2.1 Factores de Riesgos
Existen factores ambientales o exógenos (exposición a sustancias orgánicas, maderas, metales, agentes infecciosos como los virus, fármacos, etc.) y endógenos como el reflujo gastroesofágico, la autoinmunidad que están involucrados en la patogénesis de la enfermedad. Sin embargo, en la mayoría de estas enfermedades se desconoce su etiología.
Las respuestas inmunopatógenas del tejido pulmonar son limitadas y los mecanismos de reparación tienen rasgos comunes.

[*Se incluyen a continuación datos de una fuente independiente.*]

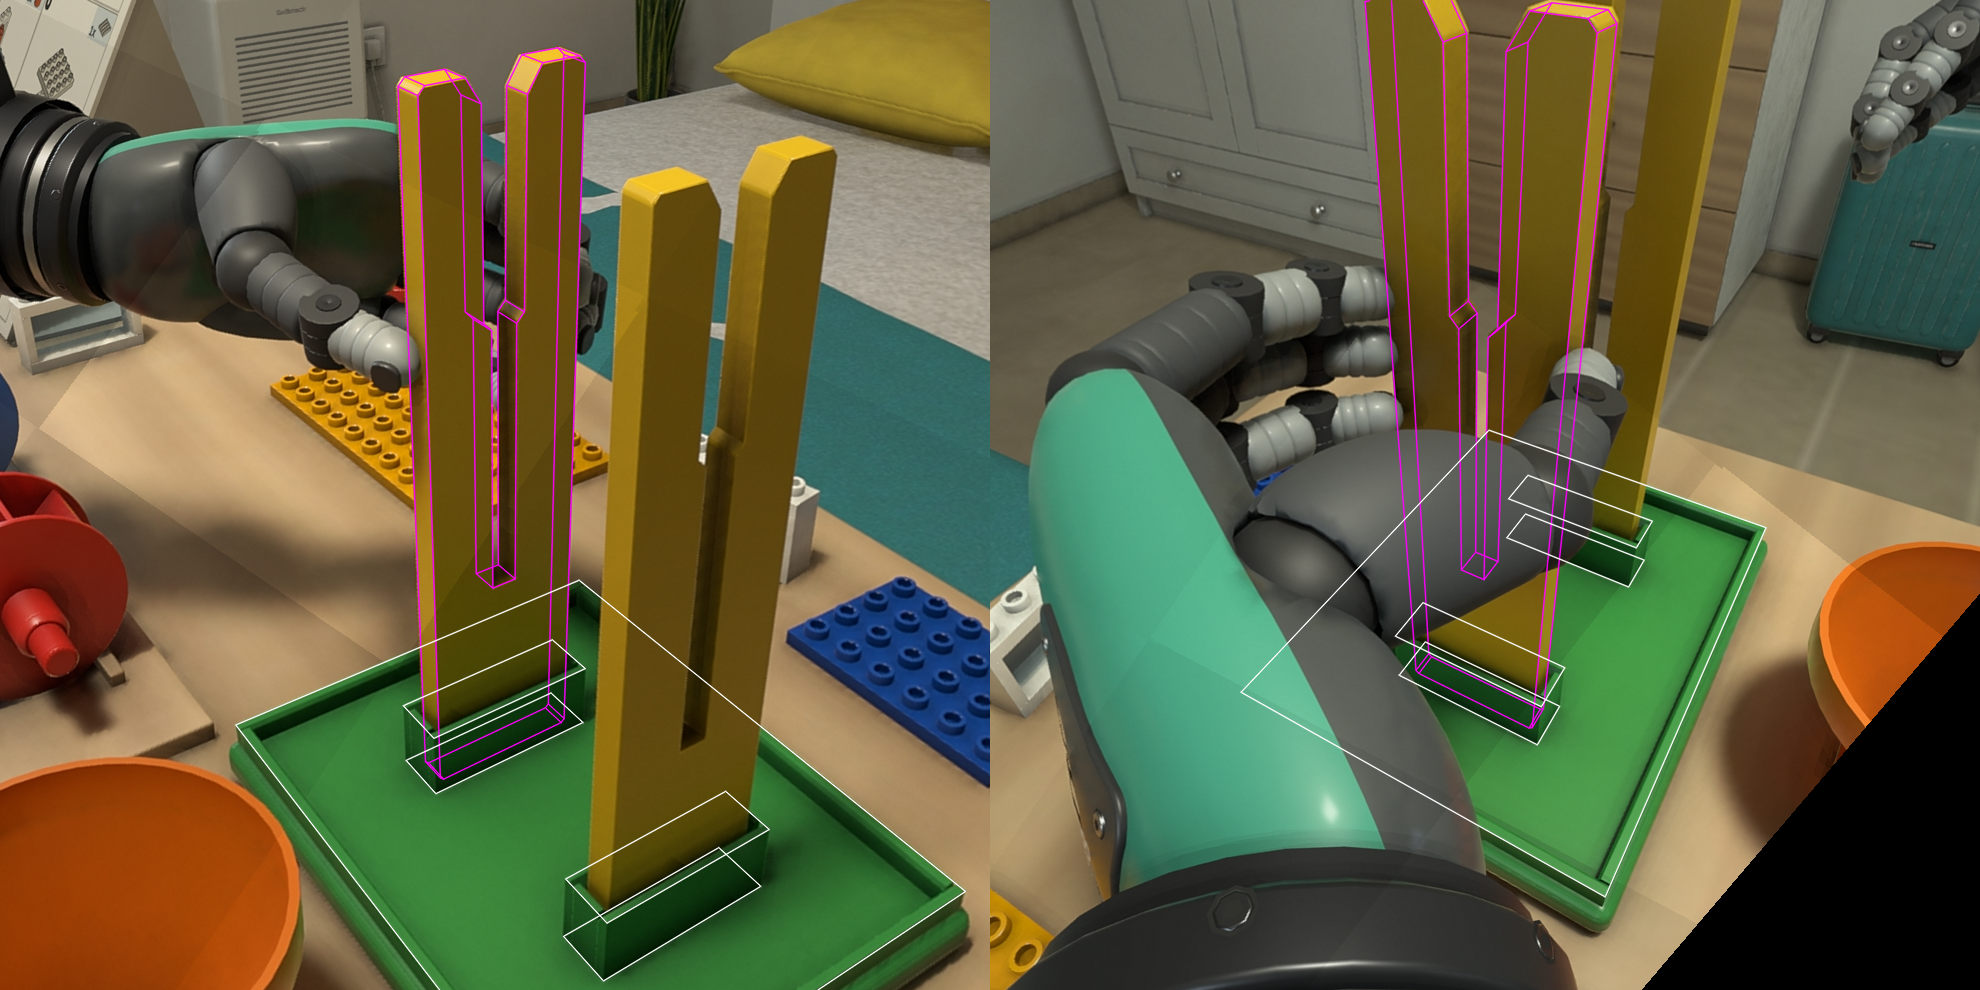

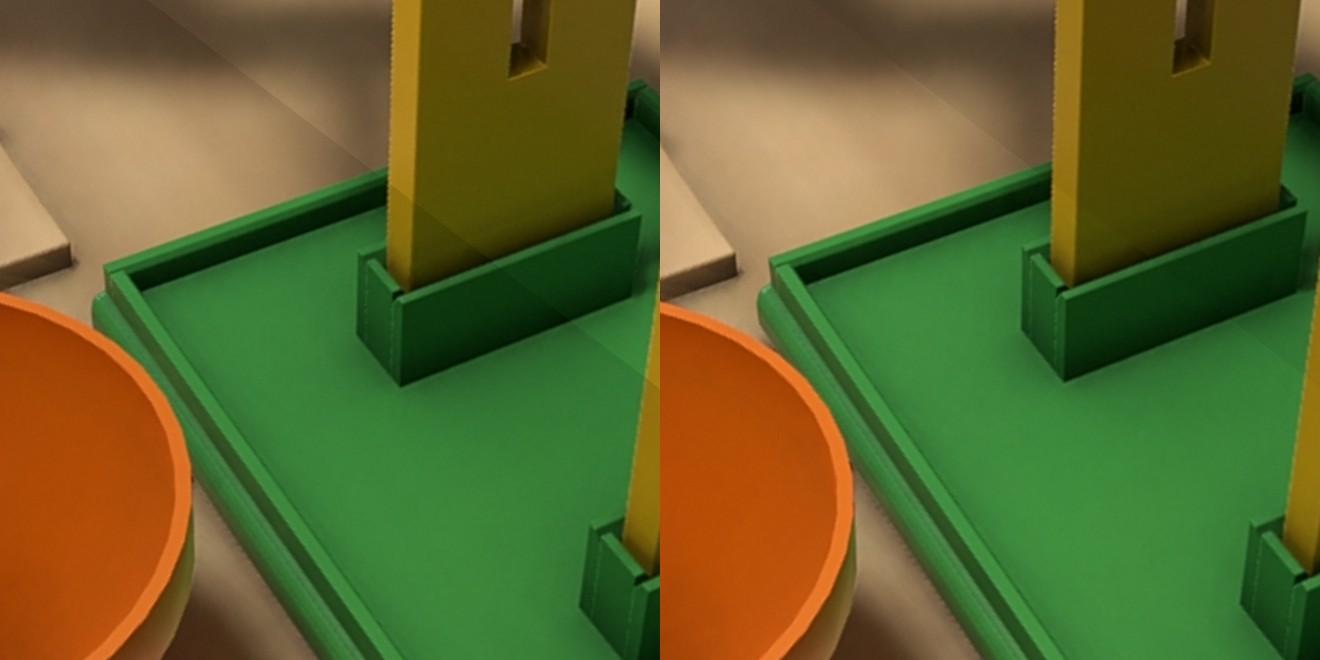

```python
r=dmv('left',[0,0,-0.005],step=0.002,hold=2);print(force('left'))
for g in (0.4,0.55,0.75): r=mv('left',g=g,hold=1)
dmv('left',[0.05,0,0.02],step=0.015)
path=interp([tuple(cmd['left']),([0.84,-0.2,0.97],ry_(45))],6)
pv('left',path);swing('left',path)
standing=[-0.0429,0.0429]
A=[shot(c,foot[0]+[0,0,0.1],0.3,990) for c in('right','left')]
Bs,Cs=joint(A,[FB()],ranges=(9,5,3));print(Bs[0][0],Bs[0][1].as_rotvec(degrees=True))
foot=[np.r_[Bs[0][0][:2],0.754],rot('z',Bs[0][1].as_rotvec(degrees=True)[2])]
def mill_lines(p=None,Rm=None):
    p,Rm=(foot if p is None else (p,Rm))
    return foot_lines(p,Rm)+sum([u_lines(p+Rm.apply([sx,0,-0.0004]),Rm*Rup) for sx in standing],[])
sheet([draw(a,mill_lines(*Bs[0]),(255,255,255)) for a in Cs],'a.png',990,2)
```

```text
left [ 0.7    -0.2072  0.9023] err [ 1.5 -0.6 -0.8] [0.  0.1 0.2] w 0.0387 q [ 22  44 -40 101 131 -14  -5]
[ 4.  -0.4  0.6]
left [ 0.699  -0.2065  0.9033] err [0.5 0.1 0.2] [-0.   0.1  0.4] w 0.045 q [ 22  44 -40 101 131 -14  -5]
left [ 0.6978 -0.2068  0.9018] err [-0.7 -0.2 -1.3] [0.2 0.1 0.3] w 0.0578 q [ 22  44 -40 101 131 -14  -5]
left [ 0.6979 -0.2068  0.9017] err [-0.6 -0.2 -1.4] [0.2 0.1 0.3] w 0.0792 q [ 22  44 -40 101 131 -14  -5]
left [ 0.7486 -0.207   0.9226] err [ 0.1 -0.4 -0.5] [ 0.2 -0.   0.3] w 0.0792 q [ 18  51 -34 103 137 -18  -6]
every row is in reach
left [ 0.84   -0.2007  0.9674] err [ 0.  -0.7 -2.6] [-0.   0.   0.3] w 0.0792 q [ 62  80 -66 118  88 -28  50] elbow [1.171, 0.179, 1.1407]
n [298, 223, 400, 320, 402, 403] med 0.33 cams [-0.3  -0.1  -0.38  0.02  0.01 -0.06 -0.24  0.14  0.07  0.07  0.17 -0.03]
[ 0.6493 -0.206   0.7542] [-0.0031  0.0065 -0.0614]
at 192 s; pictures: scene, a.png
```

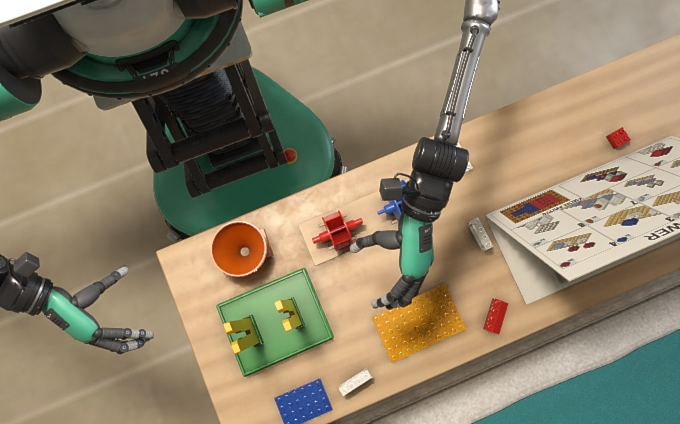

Los dos patrones histopatológicos principales son: uno granulomatoso y otro en el que predomina la inflamación y fibrosis.
2.2 Clasificación
Según el consenso internacional de la European Respiratory Society (ERS) y la American Thoracic Society (ATS) (2002).
Neumonías intersticiales idiopáticas:
Fibrosis pulmonar idiopática (FPI)
Neumonía intersticial aguda (NIA)
Neumonía intersticial no específica (NINE)
Bronquiolitis respiratoria con enfermedad pulmonar intersticial (BR/EPID)
Neumonía organizada criptogenética (NOC)
Neumonía intersticial linfocítica (NIL)
De causa conocida o asociadas a entidades bien definidas
Asociadas a enfermedades del colágeno
Producidas por polvos inorgánicos (neumoconiosis)
Producidas por fármacos y radioterapia
Causadas por polvos orgánicos (alveolitis alérgicas extrínsecas o neumonitis por hipersensibilidad) (AAE-NH)
Asociadas a enfermedades hereditarias (enfermedad de Hermansky- Pudlak, etc.)
Primarias o asociadas a otros procesos no bien definidos
Sarcoidosis
Proteinosis alveolar
Microlitiasis alveolar
Linfangioleiomiomatosis
Eosinofilias pulmonares
Histiocitosis X (enfermedad de las células de Langerhans)
Amiloidosis
Otras entidades
2.3 Síntomas y signos respiratorios
Disnea de esfuerzo progresiva, suele asociarse a alteraciones en la radiografía de tórax; no obstante, los pacientes pueden presentar Rx de tórax normal, o bien ser asintomáticos.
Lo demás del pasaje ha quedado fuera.